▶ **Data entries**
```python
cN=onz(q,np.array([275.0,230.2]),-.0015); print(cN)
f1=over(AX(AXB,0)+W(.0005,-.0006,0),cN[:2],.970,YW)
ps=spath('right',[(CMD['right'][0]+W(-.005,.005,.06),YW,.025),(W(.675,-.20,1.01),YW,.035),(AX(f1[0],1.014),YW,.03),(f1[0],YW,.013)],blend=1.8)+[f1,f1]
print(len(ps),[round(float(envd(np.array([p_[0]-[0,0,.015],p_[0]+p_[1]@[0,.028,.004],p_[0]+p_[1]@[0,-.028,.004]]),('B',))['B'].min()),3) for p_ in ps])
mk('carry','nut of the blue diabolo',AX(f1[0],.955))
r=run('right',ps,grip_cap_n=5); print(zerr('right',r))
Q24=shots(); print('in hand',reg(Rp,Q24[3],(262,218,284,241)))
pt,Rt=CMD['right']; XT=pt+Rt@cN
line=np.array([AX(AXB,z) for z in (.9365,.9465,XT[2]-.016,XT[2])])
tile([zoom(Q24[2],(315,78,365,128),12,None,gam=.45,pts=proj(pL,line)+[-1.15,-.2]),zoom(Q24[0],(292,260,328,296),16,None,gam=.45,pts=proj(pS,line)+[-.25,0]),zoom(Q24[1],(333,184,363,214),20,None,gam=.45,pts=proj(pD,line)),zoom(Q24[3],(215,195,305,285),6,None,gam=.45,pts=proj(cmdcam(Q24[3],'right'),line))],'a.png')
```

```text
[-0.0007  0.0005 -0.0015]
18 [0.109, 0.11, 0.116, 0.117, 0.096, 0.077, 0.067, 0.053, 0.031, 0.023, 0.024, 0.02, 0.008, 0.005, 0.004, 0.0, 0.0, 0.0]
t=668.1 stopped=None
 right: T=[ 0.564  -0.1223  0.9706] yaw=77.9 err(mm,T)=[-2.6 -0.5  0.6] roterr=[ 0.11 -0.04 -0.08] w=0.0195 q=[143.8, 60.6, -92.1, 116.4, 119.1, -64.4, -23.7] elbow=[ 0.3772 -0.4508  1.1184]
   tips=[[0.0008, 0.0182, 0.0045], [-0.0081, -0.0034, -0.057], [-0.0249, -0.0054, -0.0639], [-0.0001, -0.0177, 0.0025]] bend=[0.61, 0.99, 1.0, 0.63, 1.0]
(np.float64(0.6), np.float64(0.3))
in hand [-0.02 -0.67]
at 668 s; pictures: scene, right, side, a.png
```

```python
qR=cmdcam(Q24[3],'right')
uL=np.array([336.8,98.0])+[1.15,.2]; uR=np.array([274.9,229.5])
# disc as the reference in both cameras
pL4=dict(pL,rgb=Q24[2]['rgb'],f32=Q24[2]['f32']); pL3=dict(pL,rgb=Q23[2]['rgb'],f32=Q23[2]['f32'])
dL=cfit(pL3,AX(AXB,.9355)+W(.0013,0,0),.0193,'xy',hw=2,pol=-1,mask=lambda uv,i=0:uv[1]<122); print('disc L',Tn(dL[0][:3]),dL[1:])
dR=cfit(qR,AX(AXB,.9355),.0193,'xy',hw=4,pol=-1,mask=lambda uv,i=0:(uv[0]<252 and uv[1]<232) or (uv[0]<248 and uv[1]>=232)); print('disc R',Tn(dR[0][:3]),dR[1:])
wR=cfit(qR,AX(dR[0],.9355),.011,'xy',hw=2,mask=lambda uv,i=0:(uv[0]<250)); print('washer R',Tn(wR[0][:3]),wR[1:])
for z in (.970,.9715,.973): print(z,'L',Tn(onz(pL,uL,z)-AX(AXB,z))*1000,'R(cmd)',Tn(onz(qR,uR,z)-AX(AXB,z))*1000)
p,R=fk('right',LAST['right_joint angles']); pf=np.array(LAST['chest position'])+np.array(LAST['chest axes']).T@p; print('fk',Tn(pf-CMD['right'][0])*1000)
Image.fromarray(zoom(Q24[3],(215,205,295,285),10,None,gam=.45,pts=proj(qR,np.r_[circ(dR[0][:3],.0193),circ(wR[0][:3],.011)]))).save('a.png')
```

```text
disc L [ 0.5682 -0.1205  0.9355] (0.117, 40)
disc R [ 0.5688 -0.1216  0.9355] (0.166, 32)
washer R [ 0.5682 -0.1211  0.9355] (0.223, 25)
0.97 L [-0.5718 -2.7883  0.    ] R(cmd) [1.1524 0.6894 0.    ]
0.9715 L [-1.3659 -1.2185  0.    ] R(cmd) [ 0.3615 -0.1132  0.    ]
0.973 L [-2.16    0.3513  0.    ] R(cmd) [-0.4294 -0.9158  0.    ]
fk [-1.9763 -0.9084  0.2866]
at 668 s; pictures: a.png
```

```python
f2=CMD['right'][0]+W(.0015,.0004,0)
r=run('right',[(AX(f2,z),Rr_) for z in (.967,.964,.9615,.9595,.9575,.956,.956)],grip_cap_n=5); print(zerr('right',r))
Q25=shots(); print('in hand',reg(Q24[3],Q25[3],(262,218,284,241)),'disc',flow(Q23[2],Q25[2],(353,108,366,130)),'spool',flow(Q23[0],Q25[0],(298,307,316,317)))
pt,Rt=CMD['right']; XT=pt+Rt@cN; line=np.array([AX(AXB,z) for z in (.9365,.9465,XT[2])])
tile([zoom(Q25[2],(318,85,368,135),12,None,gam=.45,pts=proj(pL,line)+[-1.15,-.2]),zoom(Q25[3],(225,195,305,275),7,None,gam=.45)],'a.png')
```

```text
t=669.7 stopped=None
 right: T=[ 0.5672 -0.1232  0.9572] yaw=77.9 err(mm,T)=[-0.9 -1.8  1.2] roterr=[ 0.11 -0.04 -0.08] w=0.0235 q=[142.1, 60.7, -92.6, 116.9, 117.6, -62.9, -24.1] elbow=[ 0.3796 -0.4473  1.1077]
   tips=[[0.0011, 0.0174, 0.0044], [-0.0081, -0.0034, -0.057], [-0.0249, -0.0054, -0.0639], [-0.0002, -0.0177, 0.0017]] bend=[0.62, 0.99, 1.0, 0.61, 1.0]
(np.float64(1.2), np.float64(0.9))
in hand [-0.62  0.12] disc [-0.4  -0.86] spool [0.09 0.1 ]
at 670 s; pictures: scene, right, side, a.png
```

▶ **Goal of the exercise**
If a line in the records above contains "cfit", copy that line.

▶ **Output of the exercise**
dL=cfit(pL3,AX(AXB,.9355)+W(.0013,0,0),.0193,'xy',hw=2,pol=-1,mask=lambda uv,i=0:uv[1]<122); print('disc L',Tn(dL[0][:3]),dL[1:])
dR=cfit(qR,AX(AXB,.9355),.0193,'xy',hw=4,pol=-1,mask=lambda uv,i=0:(uv[0]<252 and uv[1]<232) or (uv[0]<248 and uv[1]>=232)); print('disc R',Tn(dR[0][:3]),dR[1:])
wR=cfit(qR,AX(dR[0],.9355),.011,'xy',hw=2,mask=lambda uv,i=0:(uv[0]<250)); print('washer R',Tn(wR[0][:3]),wR[1:])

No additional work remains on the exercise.